I am assuming its cod - hello cod. If its not you cod, chicken, you're in trouble.

(name changer)

just spent ages trying to google too beautiful etc....

nowt.

No point in false modesty on a name changed thread - I was a fox

OP posts:
Kimi · 26/06/2008 16:01

GLVA...
The only advice I can give you is take action at once now you have seen the problem...

I have been where you are, the only convosation was about the kids, the school, the Dr/Dentist appointments, what bill to pay first etc...
Sadly it crept up very slowly, when I did address when was the last time we did something for us/had time for us/had a chat it was still not resolved.
Endless DH we should have a night out, (no money), we should have a weekend away (no money) we should have a convosation (about what).
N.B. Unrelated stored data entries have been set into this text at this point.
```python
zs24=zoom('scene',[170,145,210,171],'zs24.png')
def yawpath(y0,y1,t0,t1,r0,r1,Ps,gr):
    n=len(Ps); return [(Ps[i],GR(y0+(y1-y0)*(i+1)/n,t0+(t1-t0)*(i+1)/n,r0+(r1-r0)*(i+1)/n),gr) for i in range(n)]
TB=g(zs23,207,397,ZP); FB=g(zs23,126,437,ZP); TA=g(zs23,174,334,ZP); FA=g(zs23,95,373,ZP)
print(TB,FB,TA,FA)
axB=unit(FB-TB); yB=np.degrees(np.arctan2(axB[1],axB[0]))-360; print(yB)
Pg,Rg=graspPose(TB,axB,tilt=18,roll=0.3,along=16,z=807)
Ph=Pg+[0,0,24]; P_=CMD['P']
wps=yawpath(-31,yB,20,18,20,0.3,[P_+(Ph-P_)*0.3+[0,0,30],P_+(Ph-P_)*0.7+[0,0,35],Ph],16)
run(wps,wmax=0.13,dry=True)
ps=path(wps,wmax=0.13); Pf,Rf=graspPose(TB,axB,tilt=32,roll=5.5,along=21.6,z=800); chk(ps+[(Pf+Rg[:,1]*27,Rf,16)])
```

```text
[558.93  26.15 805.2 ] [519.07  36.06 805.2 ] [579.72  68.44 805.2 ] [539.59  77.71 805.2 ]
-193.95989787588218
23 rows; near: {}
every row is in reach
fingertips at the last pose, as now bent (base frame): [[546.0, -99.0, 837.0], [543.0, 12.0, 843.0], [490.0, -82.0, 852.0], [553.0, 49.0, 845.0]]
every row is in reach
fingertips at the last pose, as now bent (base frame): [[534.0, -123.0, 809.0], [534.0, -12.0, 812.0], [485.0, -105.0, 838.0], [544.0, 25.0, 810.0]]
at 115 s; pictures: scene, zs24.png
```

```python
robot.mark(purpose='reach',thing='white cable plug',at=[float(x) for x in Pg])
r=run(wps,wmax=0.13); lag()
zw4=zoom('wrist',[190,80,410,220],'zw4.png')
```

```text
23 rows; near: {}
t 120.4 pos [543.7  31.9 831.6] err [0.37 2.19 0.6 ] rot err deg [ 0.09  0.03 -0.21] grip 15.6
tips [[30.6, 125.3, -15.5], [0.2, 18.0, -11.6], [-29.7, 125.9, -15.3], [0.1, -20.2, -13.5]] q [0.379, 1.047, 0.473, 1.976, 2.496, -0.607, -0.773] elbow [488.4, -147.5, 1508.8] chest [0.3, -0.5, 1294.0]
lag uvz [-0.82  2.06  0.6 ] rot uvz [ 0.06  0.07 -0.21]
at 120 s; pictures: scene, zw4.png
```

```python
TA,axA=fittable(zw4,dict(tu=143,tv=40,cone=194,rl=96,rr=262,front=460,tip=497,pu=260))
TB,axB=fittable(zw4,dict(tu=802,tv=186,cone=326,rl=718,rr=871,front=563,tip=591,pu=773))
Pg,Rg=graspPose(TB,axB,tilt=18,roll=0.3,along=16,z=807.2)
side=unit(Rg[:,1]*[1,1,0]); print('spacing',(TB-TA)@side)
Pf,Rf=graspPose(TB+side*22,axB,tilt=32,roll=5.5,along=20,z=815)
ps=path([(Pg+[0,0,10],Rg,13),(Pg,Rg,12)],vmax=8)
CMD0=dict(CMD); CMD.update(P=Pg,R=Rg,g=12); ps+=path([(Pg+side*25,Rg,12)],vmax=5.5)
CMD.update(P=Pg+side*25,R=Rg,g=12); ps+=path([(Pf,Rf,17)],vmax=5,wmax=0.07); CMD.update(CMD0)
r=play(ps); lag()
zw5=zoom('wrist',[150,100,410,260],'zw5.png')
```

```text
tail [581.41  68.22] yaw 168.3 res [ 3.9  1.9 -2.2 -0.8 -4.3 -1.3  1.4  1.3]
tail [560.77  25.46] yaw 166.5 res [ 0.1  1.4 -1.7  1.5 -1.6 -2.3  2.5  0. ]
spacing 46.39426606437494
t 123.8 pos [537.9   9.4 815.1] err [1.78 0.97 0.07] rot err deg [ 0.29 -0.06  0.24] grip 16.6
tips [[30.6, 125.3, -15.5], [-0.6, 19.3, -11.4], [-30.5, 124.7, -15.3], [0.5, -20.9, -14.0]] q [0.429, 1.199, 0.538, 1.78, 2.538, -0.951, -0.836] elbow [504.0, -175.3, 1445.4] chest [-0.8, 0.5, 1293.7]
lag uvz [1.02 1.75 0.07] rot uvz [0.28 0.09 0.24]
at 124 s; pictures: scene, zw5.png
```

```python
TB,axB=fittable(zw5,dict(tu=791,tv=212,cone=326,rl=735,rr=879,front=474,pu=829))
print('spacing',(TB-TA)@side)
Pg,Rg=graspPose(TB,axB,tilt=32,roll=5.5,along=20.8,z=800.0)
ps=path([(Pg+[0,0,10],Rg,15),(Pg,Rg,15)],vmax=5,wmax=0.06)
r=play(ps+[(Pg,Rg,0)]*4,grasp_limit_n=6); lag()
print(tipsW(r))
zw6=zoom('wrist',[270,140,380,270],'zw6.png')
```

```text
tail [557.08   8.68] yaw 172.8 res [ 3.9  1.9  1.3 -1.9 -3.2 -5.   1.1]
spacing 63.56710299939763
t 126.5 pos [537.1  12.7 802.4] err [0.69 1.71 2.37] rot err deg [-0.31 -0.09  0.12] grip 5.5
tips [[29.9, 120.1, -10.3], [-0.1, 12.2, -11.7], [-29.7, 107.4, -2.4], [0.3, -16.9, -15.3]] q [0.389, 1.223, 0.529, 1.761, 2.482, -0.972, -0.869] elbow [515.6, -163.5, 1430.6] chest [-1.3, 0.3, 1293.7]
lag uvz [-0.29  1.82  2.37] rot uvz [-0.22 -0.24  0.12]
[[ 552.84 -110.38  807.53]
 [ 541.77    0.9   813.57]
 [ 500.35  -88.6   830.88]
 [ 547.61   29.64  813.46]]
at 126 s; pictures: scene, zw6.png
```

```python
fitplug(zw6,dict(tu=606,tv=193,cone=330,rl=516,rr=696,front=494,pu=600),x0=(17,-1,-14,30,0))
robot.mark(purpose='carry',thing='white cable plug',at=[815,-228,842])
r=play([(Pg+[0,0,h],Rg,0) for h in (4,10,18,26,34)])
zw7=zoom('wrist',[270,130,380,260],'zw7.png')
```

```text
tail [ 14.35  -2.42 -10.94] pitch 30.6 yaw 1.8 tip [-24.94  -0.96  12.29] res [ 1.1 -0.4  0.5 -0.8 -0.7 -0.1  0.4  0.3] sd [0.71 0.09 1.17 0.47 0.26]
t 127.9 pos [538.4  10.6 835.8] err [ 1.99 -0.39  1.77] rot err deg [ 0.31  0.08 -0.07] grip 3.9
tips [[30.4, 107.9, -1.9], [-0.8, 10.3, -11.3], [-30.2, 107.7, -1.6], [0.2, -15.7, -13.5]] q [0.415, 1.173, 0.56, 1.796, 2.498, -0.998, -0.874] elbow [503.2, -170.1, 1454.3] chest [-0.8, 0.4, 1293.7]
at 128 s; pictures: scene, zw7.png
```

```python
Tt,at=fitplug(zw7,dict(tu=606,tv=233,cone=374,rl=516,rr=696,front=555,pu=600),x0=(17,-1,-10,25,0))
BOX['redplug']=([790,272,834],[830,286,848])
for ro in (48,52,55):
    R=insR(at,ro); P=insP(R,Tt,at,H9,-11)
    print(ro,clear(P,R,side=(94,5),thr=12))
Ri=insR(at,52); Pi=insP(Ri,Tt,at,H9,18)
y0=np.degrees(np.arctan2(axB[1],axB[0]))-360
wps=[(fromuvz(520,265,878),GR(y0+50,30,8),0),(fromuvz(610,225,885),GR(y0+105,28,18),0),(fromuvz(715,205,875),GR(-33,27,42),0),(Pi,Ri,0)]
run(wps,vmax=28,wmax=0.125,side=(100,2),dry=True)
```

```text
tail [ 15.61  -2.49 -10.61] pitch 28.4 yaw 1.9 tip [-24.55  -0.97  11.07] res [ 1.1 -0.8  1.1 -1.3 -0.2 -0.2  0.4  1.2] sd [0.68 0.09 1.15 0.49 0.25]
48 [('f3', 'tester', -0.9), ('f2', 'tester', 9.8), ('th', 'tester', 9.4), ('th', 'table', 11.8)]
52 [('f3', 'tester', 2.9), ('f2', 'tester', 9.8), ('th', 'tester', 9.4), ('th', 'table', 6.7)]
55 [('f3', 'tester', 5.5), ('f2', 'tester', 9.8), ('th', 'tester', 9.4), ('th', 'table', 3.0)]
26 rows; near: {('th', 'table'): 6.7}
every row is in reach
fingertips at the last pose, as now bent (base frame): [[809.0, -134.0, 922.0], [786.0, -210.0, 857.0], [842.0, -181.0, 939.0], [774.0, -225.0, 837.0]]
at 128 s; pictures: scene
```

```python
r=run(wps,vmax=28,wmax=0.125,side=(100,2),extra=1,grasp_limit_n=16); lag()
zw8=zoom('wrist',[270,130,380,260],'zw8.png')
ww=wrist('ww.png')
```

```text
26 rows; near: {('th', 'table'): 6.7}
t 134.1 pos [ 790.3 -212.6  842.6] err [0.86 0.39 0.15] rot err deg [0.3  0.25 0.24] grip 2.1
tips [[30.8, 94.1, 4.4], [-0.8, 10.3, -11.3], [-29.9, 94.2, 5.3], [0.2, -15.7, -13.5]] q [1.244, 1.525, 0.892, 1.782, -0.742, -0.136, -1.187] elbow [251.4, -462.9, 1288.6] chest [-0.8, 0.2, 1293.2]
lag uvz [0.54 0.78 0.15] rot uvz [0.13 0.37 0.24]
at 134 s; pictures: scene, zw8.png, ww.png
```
In the end DH went out with his friends Football Tuesday and Saturday quiz Sunday and Wednesday and I went out with mine or sat on MSN/mumsnet.
We did little as a family either as it was work/school/cook/clean/shop/bed.

I think if you can get some time away just the two of you you should

DaDaDa · 26/06/2008 16:41

I think the fishy/poultry hybrid is referring to this classic.

'I moved like Harlow in Monte Carlo
And showed 'em what I got' conjures up an image of Charlene I'd rather not have ta very much.

TheChicken · 26/06/2008 16:41

iev been to paradise but

ive

never been ot meeeeeeeeeeeeeeeee

TheChicken · 26/06/2008 16:42

yes getting pissed is a hoot when oyu ahevtn done it for a wheil
haev a naffola cheese and wine aprty wiht a few folks

DaDaDa · 26/06/2008 16:48

Actually the lyrics are pretty relevant. OK, they're utterly shit, but they're relevant . It's worth watching that clip just to see if you can get past the 'talky bit' in middle without vomiting.